Burl reviews Scarecrows! (1988)





Hi, Burl here to review a movie in a subgenre which I should theoretically love, but which for the most part has never thrilled me like it ought! I’m talking about scarecrow movies of course, which have been spooky to me in a more or less academic way ever since I saw that chilling TV movie Dark Night of the Scarecrow as a wee lad! Ever since then I’ve thought that scarecrows have an awful lot of terrifying potential!

Given that, it might seem little strange that I didn’t bother seeing Scarecrows until recently! But in my neck of the woods the only version available was the severely edited cut, with all the gruesome scarecrow mayhem removed! Ha ha, why bother, I thought! One day I’ll get the chance to see it uncut! And that turned out to be absolutely true!

I’d always heard it was a scary movie, and I’ll give it this: it’s scarier than any given episode of the TV show Scarecrow and Mrs. King! And you know, since that’s dam*ing it with some pretty faint praise, I’ll go a step further: it has some nice cornfield atmosphere (despite being shot in Florida!), some pretty interesting gore and a few fairly effective sequences!

The story is a simple one! Some robbers are flying away from their successful if violently concluded heist (unseen, as in Reservoir Dogs) when they experience a betrayal at the hands of an Australian! He parachutes out with the booty, and it’s up to the rest of the bandits, along with their father-daughter pilot hostages, to follow him down into the old cornfield to reclaim the millions! However, they’re not counting on – and you know, no one ever counts on – killer scarecrows!

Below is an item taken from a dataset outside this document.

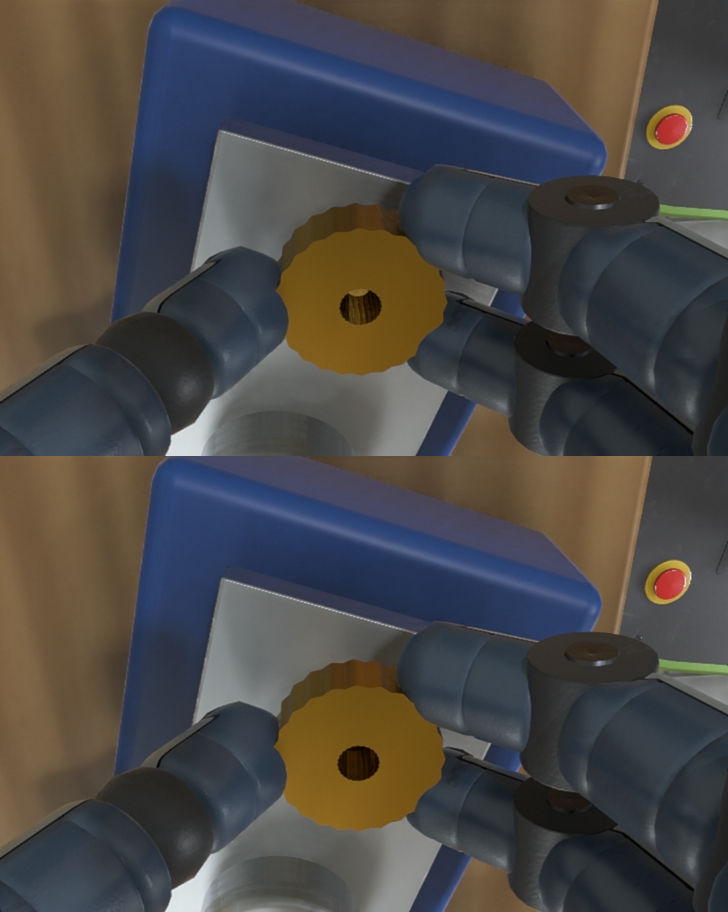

The scarecrows’ larger agenda is a little obscure, but it involves pulling out people’s guts! They’ll also poke at you a bit with farm implements! The stuffies are apparently three farmer fellows who used to live in the abandoned stilt house which the robbers find in the middle of the field, but, aside from some hints of pagan worship having taken place there at one time, how and why these particular hayseeds became scarecrow men is not revealed! Ha ha, and why are they so darn vicious? We never find out!

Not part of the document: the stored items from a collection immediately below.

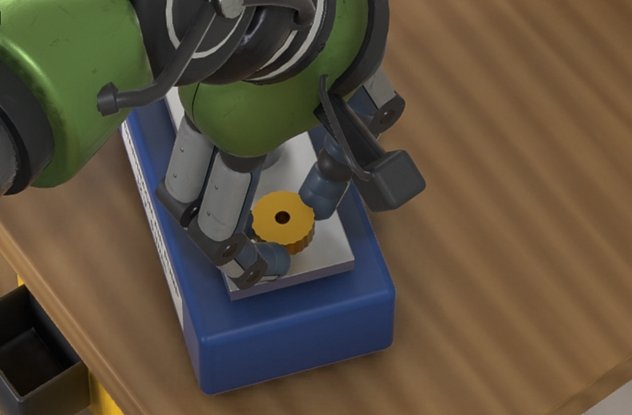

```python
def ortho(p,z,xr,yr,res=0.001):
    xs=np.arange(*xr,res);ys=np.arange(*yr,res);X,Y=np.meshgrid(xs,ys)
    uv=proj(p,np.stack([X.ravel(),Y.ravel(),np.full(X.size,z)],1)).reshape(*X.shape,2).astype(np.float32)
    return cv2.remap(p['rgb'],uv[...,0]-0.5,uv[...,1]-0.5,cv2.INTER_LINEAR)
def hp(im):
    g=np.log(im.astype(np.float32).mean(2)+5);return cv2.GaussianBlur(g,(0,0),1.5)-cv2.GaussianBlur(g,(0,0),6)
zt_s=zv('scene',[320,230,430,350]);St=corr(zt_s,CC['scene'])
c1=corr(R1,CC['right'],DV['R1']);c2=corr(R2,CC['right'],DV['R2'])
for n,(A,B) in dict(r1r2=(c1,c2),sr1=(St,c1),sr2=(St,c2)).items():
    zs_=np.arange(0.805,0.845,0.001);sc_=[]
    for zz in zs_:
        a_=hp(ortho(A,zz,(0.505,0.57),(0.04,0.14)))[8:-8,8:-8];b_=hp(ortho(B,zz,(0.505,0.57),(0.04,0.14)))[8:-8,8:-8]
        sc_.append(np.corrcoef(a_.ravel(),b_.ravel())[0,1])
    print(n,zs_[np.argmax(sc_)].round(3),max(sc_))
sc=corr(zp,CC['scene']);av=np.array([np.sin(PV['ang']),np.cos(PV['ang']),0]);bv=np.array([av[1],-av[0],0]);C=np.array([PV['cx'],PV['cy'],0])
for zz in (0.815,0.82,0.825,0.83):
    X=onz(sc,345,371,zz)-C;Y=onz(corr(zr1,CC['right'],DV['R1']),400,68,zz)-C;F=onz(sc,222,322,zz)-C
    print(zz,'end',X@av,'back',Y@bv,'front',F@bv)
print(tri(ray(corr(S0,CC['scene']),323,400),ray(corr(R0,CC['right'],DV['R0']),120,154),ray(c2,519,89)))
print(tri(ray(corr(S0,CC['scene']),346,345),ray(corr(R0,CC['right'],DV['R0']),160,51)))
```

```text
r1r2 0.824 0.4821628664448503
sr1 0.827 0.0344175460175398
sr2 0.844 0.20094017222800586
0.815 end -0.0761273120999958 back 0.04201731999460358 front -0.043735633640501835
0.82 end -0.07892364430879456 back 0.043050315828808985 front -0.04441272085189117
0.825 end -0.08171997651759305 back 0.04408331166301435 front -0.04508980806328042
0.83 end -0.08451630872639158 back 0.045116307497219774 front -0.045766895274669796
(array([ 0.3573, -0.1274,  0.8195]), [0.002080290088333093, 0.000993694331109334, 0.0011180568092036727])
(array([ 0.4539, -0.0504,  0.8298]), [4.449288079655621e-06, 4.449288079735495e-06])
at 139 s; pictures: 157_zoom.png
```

But it hardly matters! What matters in this movie is how their viciousness manifests itself, and, thanks to makeup man Norman Cabrera, who was probably extremely overworked on this show, things get pretty bloody! And also, further praise to Mr. Cabrera, the scarecrows look great! The movie itself looks pretty good too, thanks to cinematography from Peter Deming, who also shot great movies like Evil Dead II and Lost Highway!

It’s not as scary or as good as I’d been led to believe, but altogether this is a pretty decent bit of late-80s horror! I’d put it on or at least near the level of Pumpkinhead, which I’ll review here soon! (I’m going to try to review all the autumnal horror movies I can through this month, ha ha!) I give Scarecrows two bloody dollar bills!